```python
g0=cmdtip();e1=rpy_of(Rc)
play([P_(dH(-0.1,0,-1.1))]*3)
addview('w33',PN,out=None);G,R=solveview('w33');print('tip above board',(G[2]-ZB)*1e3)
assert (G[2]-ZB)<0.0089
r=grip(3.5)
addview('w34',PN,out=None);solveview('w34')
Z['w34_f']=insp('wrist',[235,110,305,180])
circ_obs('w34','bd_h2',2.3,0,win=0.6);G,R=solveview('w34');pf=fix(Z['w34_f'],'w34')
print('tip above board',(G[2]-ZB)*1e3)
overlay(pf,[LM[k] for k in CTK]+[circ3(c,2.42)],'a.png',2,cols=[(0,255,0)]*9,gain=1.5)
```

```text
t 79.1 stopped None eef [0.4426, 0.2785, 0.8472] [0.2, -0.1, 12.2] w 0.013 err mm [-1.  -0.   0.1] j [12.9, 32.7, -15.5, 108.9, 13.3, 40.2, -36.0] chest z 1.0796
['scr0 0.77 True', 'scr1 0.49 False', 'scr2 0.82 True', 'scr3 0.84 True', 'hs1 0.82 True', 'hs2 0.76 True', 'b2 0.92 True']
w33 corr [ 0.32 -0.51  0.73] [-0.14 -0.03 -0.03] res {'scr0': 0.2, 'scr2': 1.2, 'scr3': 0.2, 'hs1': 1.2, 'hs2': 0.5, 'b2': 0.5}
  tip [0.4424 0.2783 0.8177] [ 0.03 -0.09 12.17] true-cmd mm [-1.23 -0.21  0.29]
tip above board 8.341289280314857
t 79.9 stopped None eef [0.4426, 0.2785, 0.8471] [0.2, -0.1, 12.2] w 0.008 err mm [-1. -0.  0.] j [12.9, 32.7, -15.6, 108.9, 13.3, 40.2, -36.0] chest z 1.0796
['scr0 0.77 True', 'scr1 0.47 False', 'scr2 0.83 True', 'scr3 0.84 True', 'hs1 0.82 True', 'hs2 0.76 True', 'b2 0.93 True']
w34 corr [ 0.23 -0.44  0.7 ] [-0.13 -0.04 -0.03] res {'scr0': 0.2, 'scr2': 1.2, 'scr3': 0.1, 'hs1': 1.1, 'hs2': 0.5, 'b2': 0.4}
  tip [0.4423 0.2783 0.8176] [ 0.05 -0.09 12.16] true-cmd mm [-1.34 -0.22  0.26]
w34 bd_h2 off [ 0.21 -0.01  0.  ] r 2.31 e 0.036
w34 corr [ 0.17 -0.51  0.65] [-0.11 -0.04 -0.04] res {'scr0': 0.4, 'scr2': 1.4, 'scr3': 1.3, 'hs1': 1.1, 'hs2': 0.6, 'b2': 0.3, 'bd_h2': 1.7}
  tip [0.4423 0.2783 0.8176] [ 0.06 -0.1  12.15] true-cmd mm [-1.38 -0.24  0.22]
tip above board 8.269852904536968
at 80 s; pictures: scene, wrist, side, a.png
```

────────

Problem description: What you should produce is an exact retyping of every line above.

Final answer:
```python
g0=cmdtip();e1=rpy_of(Rc)
play([P_(dH(-0.1,0,-1.1))]*3)
addview('w33',PN,out=None);G,R=solveview('w33');print('tip above board',(G[2]-ZB)*1e3)
assert (G[2]-ZB)<0.0089
r=grip(3.5)
addview('w34',PN,out=None);solveview('w34')
Z['w34_f']=insp('wrist',[235,110,305,180])
circ_obs('w34','bd_h2',2.3,0,win=0.6);G,R=solveview('w34');pf=fix(Z['w34_f'],'w34')
print('tip above board',(G[2]-ZB)*1e3)
overlay(pf,[LM[k] for k in CTK]+[circ3(c,2.42)],'a.png',2,cols=[(0,255,0)]*9,gain=1.5)
```

```text
t 79.1 stopped None eef [0.4426, 0.2785, 0.8472] [0.2, -0.1, 12.2] w 0.013 err mm [-1.  -0.   0.1] j [12.9, 32.7, -15.5, 108.9, 13.3, 40.2, -36.0] chest z 1.0796
['scr0 0.77 True', 'scr1 0.49 False', 'scr2 0.82 True', 'scr3 0.84 True', 'hs1 0.82 True', 'hs2 0.76 True', 'b2 0.92 True']
w33 corr [ 0.32 -0.51  0.73] [-0.14 -0.03 -0.03] res {'scr0': 0.2, 'scr2': 1.2, 'scr3': 0.2, 'hs1': 1.2, 'hs2': 0.5, 'b2': 0.5}
  tip [0.4424 0.2783 0.8177] [ 0.03 -0.09 12.17] true-cmd mm [-1.23 -0.21  0.29]
tip above board 8.341289280314857
t 79.9 stopped None eef [0.4426, 0.2785, 0.8471] [0.2, -0.1, 12.2] w 0.008 err mm [-1. -0.  0.] j [12.9, 32.7, -15.6, 108.9, 13.3, 40.2, -36.0] chest z 1.0796
['scr0 0.77 True', 'scr1 0.47 False', 'scr2 0.83 True', 'scr3 0.84 True', 'hs1 0.82 True', 'hs2 0.76 True', 'b2 0.93 True']
w34 corr [ 0.23 -0.44  0.7 ] [-0.13 -0.04 -0.03] res {'scr0': 0.2, 'scr2': 1.2, 'scr3': 0.1, 'hs1': 1.1, 'hs2': 0.5, 'b2': 0.4}
  tip [0.4423 0.2783 0.8176] [ 0.05 -0.09 12.16] true-cmd mm [-1.34 -0.22  0.26]
w34 bd_h2 off [ 0.21 -0.01  0.  ] r 2.31 e 0.036
w34 corr [ 0.17 -0.51  0.65] [-0.11 -0.04 -0.04] res {'scr0': 0.4, 'scr2': 1.4, 'scr3': 1.3, 'hs1': 1.1, 'hs2': 0.6, 'b2': 0.3, 'bd_h2': 1.7}
  tip [0.4423 0.2783 0.8176] [ 0.06 -0.1  12.15] true-cmd mm [-1.38 -0.24  0.22]
tip above board 8.269852904536968
at 80 s; pictures: scene, wrist, side, a.png
```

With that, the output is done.